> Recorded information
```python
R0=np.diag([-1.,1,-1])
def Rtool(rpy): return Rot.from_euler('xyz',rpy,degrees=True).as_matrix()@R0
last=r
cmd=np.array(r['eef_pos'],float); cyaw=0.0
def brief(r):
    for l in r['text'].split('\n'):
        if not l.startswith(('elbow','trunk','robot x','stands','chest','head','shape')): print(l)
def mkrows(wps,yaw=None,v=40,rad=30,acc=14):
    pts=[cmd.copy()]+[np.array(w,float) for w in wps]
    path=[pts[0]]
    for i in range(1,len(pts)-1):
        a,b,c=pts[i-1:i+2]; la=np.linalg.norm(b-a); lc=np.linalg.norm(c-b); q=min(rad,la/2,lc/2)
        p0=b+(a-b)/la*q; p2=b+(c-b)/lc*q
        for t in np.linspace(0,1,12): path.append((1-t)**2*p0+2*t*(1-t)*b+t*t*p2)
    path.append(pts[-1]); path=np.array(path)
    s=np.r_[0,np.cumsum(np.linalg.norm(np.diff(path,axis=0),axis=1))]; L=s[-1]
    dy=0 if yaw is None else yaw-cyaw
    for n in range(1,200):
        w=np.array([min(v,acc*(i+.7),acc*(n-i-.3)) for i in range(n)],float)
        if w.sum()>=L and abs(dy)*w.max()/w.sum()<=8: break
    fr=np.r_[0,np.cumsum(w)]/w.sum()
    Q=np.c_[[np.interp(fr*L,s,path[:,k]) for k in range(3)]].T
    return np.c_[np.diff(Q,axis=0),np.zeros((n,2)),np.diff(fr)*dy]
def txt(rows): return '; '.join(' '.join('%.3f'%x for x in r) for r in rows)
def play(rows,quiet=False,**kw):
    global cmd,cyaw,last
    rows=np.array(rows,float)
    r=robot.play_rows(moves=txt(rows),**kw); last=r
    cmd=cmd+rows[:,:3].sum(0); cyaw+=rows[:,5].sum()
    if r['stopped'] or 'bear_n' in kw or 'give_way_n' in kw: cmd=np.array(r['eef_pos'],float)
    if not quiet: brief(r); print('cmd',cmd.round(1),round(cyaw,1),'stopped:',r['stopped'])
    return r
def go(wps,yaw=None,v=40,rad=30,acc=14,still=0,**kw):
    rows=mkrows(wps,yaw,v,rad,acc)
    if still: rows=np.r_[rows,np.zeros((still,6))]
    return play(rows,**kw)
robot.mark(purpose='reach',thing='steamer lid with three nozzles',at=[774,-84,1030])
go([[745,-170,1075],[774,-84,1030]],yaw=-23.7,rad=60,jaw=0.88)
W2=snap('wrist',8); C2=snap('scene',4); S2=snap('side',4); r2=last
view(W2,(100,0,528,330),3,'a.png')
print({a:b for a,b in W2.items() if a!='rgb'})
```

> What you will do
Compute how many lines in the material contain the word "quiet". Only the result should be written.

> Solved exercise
2